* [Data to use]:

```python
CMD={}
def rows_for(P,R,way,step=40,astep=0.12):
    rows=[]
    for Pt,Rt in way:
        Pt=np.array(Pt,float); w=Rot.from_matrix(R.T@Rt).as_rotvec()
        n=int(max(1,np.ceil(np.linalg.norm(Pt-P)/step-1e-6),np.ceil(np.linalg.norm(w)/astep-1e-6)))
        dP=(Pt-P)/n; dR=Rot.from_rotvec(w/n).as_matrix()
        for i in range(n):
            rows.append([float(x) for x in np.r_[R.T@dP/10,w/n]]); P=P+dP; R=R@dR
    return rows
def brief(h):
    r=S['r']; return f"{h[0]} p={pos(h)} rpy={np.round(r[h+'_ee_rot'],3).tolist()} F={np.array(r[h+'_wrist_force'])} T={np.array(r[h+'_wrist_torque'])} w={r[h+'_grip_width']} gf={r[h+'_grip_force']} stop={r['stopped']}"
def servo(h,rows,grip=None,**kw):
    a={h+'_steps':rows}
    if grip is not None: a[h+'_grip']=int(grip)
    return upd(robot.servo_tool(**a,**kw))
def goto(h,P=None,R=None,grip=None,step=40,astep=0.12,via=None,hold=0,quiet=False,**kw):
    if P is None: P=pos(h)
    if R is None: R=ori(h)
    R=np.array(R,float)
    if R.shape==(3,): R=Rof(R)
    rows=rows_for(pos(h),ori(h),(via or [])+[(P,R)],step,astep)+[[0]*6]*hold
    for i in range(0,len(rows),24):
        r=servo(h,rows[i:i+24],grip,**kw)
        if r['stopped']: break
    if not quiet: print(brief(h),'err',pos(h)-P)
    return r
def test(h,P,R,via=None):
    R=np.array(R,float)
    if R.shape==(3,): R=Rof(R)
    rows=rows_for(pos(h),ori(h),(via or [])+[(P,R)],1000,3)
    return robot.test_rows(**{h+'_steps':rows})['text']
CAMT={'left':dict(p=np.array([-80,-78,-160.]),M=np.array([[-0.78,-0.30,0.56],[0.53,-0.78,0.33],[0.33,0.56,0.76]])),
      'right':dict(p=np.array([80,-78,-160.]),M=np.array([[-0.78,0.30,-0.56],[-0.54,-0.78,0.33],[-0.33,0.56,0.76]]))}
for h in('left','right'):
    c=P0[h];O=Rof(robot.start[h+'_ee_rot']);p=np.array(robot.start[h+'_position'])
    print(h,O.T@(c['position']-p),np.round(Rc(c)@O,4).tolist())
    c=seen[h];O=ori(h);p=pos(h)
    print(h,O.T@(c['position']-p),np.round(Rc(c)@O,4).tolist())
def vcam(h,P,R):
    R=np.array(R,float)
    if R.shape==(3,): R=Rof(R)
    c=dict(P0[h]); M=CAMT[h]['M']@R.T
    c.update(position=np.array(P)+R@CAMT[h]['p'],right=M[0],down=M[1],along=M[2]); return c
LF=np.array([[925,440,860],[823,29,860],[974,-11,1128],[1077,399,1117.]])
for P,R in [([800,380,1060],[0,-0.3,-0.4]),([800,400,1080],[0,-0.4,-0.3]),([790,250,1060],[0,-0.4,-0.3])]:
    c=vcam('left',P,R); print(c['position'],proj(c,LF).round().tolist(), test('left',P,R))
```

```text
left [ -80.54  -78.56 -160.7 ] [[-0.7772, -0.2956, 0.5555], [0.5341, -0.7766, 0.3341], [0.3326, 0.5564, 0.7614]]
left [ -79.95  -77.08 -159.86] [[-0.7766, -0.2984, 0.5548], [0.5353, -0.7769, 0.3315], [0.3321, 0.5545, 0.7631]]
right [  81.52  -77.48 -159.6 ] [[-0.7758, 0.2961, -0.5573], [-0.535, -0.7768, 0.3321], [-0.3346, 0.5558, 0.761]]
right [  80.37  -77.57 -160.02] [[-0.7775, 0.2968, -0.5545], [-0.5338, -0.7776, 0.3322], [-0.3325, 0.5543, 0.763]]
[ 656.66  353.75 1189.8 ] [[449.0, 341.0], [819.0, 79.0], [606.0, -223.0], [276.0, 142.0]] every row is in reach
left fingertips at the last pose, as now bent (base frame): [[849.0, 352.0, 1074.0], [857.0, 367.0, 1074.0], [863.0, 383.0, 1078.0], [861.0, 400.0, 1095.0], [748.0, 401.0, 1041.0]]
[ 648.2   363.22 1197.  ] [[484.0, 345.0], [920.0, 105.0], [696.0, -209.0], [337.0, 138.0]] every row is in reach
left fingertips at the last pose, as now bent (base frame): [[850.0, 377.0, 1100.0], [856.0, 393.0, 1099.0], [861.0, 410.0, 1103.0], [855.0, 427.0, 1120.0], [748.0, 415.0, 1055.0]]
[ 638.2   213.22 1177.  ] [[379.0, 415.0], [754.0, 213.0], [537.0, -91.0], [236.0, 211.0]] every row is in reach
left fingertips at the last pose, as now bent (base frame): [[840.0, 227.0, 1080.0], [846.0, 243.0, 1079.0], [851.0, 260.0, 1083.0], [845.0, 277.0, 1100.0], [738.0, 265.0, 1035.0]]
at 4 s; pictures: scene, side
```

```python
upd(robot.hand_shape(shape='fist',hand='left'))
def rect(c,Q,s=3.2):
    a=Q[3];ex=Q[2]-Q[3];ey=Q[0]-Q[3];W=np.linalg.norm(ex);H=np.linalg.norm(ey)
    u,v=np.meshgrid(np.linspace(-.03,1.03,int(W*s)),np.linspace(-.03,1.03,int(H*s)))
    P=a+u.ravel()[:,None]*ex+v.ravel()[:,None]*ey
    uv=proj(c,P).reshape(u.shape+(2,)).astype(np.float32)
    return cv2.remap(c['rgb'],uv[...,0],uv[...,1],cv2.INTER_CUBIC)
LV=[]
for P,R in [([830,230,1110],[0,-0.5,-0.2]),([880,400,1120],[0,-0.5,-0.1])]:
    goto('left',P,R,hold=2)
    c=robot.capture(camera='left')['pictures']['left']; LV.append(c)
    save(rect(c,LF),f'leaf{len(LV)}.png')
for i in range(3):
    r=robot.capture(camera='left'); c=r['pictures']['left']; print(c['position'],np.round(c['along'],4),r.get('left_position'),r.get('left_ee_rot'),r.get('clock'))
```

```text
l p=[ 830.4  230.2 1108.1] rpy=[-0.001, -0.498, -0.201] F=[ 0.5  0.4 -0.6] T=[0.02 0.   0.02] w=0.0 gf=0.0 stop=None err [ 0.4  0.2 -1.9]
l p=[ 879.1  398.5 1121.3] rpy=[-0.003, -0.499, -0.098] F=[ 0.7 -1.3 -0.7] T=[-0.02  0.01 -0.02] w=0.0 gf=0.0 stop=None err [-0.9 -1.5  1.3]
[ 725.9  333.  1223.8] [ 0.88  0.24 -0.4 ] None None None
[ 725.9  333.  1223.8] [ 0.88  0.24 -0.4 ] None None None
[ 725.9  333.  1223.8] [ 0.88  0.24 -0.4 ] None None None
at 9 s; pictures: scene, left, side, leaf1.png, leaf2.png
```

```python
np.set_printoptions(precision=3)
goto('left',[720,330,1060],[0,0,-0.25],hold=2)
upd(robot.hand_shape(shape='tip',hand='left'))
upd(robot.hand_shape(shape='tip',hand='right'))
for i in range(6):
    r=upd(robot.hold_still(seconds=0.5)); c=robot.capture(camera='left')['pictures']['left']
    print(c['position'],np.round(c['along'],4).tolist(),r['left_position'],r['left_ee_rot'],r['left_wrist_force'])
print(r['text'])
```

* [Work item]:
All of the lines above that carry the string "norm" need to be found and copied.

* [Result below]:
        n=int(max(1,np.ceil(np.linalg.norm(Pt-P)/step-1e-6),np.ceil(np.linalg.norm(w)/astep-1e-6)))
    a=Q[3];ex=Q[2]-Q[3];ey=Q[0]-Q[3];W=np.linalg.norm(ex);H=np.linalg.norm(ey)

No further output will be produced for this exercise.